Anne Of The Thousand Days (1969/Universal/Twilight Time Limited Edition Blu-ray)/The Balcony (1963*)/The Crown: The Complete Second Season (2017/Sony Blu-ray Set)/Galveston 4K (2018/RLJ 4K Ultra HD Blu-ray w/Blu-ray)/Spotswood (1991/*both Umbrella Region Free PAL Import DVD)

4K Ultra HD Picture: A Picture: B/C/B+/B+/C Sound: B-/C/B+/B+/C Extras: C+/D/B/C/C- Main Programs: B-/C+/B/B/B-

PLEASE NOTE: The Balcony and Spotswood Import DVDs are now only available from our friends at Umbrella Entertainment in Australia, can only play on Blu-ray, 4K Blu-ray or DVD players than can handle the PAL DVD format, while Anne Of The Thousand Days is only available from our friends at Twilight Time, limited to only 3,000 copies and can be ordered while supplies last. All can be ordered from the links below.

We'll start with Charles Jarrott's Anne Of The Thousand Days (1969) is the still decent, if long, hit film about King Henry VIII (played most effectively by Richard Burton) who is about to start his killing spree of various wives, stuck with one (Irene Pappas) who is mutually miserable to be with him, when young Anne Boelyn (Genevieve Bujold in an early success) catches his eye and he becomes particularly obsessed with. His current wife cannot bare children and he is also at odds with the Church of Rome, so the entry of the title woman in his life will shake up everything in ways no one could have initially imagined.

Though you may or may not know the results of the fallout, half of it all is telling the story of how it got to being what it is, which the film does well enough, but it is at epic length at 145 minutes.
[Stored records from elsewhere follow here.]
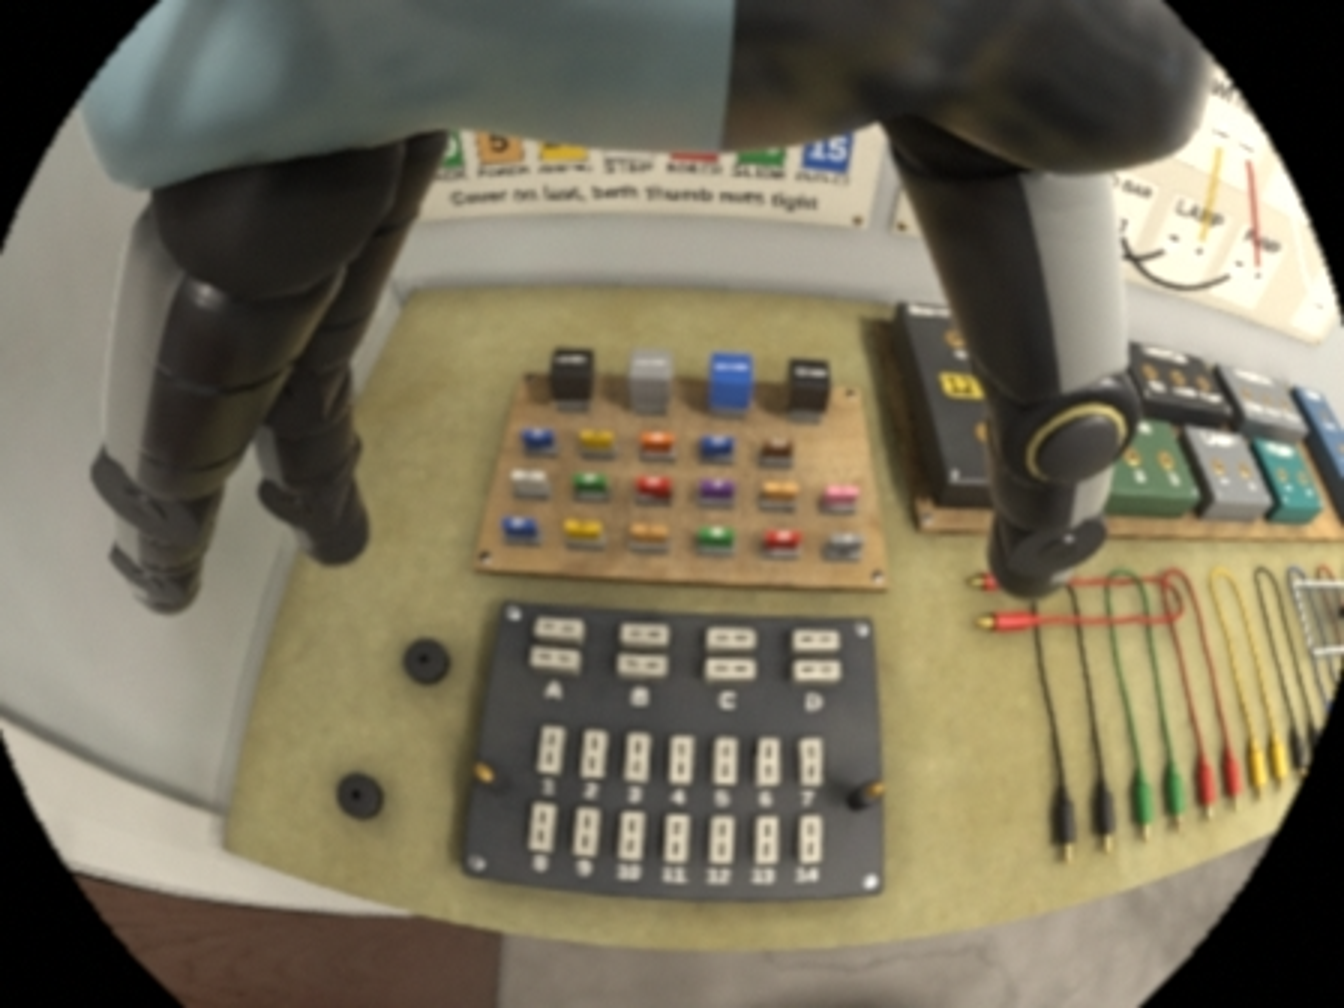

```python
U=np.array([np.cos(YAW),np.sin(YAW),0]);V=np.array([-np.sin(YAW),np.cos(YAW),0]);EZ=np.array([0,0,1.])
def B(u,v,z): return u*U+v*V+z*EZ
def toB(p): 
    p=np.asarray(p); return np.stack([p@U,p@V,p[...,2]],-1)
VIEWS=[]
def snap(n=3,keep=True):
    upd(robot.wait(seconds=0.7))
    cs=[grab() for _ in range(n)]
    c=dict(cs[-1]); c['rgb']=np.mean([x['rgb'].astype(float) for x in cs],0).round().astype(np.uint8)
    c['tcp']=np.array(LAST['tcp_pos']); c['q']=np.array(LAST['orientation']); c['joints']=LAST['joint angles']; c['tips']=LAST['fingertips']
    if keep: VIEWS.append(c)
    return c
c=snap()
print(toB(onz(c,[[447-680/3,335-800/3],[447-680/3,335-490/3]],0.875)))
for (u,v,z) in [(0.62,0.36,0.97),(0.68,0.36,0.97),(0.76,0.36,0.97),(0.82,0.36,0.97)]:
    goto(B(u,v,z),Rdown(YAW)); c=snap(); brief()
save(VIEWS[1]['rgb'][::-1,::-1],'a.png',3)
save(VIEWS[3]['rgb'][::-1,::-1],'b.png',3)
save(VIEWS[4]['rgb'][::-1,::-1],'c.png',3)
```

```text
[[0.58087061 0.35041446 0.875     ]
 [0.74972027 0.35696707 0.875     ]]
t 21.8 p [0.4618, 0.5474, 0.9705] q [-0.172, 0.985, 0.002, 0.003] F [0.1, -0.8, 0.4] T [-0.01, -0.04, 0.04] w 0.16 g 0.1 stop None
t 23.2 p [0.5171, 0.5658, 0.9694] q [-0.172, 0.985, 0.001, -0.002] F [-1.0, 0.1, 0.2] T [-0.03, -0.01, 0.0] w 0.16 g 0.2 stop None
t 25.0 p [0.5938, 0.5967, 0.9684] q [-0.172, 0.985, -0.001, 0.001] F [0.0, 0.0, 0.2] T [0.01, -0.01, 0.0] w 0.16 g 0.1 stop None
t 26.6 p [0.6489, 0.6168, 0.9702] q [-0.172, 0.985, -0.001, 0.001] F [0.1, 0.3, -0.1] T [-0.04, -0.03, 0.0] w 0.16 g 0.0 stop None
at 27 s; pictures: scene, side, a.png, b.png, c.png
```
It is now much easier and more of a pleasure to watch now that it has been restored and I can see the intent of what was made fully, but appreciating in value are the performances of the supporting cast that includes great actors like Peter Jeffrey, Anthony Quayle, John Colicos, Michael Horden, Katharine Blake, William Squire, T.P. McKenna, Vernon Dobtcheff, Nicola Pagett, Cyril Luckham and an uncredited Elizabeth Taylor. What most studios and filmmakers would give to have a cast like that, all in top form here.

Universal has started working with Twilight Time om what I hope will be a permanent relationship, as the studio has a bunch of gems long overdue for Blu-ray, so there is a solid Limited Edition Blu-ray to start with and reminds one of how much money the studio was putting into their films starting in the 1960s as they finally became a major studio. A big British production they knew what to do with, this kind of update is long overdue.

The 1080p 2.35 X 1 digital High Definition image transfer can show the age of the materials used at times, but this is a brand new HD master and I have never seen the film look this good before ever. Detail and depth are greatly improved, light values better than ever and color plus color range superior to anything that has been seen outside of the best 70mm and 35mm prints of the film. This was originally issued in 70mm blow-up prints, so it was shot with that in mind and we also got dye-transfer, three-strip Technicolor prints and now we can see how exciting that must have initially been

Director of Photography Arthur Ibbetson (I Could Go On Singing, The Bounty (1984, both issued by Twilight Time), Die! Die! My Darling, A Countess From Hong Kong, Where Eagles Dare, Hopscotch,) tends to be an underrated artist who knew how to make filmed images very memorable and that is again the case here. Using the very widescreen frame to its fullest extent, your are well caught in both the spectacle and the isolation of the situations shown. Fans will be impressed too.

The DTS-HD MA (Master Audio) 2.0 Stereo lossless mix is good, but the film originally had two multi-channel soundtracks: 6-track magnetic sound for 70mm prints and 4-track magnetic sound for select 35mm prints. You can still get some sense of the traveling dialogue and sound effects form the original soundmaster, but they'll have top track down those soundmasters before they consider a 4K disc edition sometime down the line.

Extras include another nicely illustrated booklet on the film including informative text and yet another excellent, underrated essay by the great film scholar Julie Kirgo, while the Blu-ray adds an Isolated Music Score track in lossless sound and an Original Theatrical Trailer.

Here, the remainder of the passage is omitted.